Ok, so today was orientation at a certain mental hospital in the Seattle area. Needless to say, I am quite excited to start my rotation there in February. Just sitting in the orientation as the head personel were explaining what happens on what unit and how each unit is different I couldn't help but be completely interested. I found I am most interested in the unit that holds the patients who are more psychotic, experiencing visions and hearing voices. That floor really interests me. I am not that interested in detox or the other floors that have more mentally stable patients. Also, during orientation the Dr. there gave us a very important tip that us nursing students are expected to do during our rotation at this facility. We are to " Just be open to every even that happens. Have a desire to learn from everything".
Sadly, I have to report to you I had thoughts I most likely should not have while being there. But during orientation I couldn't help but keep thinking I was going to basically going to be in a zoo with signs all over the place that say , "Do not feed the animals". Because we are not allowed to really give into anything that the patients are doing. But also, each circumstance is different. I know that sounds cold, but believe me there is much more to it that I can not mentally explain at this point. I'm wiped, I have to get up early tomorrow just like I did today, so I am wanting to hit the bed early :( But with our patients at the hospital, there mental psyche is fragile. Sometimes we should let them have one of their episodes and other times we should not. When this happens is seriously up to the doctors and more experienced personel on the floors... not me.
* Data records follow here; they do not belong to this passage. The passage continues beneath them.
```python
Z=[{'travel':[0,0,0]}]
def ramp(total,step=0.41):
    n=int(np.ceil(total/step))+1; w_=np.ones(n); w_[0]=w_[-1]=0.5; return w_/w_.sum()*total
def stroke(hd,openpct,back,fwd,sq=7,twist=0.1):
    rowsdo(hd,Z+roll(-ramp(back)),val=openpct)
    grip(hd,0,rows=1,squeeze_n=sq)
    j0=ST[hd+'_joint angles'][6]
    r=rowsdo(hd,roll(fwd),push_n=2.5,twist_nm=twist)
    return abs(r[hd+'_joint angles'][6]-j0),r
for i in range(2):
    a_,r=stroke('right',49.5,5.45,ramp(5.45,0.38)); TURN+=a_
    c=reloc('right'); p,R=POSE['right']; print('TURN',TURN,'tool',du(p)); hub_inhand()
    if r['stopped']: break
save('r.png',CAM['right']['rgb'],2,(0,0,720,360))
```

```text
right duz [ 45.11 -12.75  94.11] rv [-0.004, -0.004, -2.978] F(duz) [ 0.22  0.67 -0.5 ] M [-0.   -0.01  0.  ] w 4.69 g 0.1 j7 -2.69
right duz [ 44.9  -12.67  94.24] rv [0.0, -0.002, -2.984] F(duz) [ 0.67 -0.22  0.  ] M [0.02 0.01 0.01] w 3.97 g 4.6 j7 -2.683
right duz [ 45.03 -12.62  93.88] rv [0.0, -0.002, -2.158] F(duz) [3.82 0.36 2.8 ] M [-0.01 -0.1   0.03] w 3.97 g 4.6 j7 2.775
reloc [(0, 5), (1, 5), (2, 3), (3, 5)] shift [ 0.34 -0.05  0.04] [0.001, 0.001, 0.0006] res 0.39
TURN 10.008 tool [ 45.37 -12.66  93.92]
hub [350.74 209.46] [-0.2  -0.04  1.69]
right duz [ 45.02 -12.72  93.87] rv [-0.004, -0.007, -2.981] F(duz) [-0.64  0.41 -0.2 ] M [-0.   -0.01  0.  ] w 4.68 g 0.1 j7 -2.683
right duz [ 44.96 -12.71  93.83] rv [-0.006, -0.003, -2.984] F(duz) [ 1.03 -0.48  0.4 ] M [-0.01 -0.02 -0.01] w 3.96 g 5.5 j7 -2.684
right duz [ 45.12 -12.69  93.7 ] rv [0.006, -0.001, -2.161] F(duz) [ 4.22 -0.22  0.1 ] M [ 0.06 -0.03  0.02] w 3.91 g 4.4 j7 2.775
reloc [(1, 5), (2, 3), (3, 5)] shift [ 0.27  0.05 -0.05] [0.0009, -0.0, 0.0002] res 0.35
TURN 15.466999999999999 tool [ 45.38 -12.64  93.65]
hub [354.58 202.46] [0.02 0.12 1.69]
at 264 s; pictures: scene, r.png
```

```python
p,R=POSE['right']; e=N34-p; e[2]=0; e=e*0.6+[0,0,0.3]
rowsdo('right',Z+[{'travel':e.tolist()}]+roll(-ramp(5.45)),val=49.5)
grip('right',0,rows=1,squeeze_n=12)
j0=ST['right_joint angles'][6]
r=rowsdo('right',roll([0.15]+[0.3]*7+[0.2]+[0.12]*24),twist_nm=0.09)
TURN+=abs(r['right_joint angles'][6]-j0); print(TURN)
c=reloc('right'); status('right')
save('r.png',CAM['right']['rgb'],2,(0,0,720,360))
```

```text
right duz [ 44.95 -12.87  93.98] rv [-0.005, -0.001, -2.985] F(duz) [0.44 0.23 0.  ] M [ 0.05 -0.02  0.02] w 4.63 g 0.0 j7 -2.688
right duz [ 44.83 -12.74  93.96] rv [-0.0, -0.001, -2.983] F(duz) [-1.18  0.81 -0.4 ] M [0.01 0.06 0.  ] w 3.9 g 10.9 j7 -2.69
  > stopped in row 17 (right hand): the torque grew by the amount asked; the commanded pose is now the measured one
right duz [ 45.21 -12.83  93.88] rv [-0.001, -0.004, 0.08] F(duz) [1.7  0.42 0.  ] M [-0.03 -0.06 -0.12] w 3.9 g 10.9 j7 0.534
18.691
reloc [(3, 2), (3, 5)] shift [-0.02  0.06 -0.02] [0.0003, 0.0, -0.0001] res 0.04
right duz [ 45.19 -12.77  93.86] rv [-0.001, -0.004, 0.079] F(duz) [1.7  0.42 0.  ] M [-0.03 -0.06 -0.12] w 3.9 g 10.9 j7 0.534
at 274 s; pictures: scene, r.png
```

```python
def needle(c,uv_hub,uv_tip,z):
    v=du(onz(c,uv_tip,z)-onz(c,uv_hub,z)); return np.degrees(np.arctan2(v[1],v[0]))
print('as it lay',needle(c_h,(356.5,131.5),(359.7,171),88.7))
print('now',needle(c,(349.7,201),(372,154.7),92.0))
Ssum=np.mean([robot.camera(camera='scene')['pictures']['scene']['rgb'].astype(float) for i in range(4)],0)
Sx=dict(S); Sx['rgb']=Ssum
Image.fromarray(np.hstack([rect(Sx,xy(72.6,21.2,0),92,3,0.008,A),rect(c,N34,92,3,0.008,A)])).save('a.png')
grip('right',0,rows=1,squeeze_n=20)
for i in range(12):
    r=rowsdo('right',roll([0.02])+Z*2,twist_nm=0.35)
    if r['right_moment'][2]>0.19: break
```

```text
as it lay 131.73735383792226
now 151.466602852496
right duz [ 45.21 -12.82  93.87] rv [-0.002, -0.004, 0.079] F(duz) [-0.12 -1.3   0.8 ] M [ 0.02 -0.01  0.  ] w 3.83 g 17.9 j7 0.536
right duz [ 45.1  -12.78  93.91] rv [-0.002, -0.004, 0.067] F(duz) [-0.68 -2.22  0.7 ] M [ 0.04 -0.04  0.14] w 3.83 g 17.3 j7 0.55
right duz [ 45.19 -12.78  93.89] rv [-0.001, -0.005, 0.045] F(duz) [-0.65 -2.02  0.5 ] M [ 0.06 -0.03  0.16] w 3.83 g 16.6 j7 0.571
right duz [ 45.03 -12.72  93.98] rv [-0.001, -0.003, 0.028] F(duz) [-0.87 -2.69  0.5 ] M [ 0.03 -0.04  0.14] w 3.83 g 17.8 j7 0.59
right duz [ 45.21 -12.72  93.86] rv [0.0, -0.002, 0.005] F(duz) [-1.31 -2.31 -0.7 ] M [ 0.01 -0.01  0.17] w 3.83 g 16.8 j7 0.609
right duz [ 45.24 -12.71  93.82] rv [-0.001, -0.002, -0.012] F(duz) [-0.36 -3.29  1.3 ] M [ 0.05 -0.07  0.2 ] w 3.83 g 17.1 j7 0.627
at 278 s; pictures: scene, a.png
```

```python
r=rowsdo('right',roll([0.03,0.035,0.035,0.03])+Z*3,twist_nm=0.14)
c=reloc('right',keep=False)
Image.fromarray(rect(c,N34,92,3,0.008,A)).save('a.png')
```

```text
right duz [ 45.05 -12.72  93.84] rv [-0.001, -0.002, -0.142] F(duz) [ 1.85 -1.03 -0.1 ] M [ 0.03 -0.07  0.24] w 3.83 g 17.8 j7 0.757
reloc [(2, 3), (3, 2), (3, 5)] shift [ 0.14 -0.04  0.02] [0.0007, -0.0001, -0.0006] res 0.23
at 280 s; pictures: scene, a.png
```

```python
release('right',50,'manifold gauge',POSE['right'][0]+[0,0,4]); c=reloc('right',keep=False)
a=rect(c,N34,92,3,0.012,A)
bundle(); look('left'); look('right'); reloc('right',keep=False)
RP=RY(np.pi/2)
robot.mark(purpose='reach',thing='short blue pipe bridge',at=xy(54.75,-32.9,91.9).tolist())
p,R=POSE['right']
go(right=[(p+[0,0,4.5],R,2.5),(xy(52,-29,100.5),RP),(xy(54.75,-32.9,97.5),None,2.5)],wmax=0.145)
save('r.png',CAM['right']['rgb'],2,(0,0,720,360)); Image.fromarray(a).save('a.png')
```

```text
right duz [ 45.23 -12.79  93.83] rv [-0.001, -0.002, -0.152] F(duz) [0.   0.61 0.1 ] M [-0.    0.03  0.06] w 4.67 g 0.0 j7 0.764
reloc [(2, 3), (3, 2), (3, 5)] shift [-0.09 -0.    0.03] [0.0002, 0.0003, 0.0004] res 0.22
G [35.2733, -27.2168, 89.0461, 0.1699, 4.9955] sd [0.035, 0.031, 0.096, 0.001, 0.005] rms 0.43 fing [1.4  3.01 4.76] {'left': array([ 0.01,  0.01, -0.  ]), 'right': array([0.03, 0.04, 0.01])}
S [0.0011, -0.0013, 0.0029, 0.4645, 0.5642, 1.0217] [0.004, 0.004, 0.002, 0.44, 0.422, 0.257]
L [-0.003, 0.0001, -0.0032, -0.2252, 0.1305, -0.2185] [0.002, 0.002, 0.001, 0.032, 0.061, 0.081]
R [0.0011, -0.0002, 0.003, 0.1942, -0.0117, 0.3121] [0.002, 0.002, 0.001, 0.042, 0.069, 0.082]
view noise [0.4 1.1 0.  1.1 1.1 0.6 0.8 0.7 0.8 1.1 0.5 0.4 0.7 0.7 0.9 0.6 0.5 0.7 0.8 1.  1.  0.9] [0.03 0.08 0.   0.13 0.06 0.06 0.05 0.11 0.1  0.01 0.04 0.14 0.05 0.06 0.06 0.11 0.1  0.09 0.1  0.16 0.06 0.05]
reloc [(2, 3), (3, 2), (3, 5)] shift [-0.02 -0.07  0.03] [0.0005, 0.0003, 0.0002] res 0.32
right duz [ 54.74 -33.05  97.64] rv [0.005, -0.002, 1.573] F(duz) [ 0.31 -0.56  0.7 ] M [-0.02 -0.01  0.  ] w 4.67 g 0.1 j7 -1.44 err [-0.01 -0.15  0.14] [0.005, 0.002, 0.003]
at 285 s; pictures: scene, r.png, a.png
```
Ok, bed time. night! Hopefully I can tell you that I succeeded in my clinical checkouts after my orientation tomorrow. IV piggybacking, infusion, and drip rates! Right after 6 hours of orientation... so... exciting... YAY! Its ok. Just take it one week/day at a time and it feels like everyday is a success and everyday is unique with its own questing to get taken care of. :)
When I pass my check outs tomorrow, it is like one more quest is complete on my path to being a RN :)
Bah, I was rereading this. Some misspelling errors... one I found.. there to their for mental psyche... yea, I was really falling asleep at the computer last night.. geez.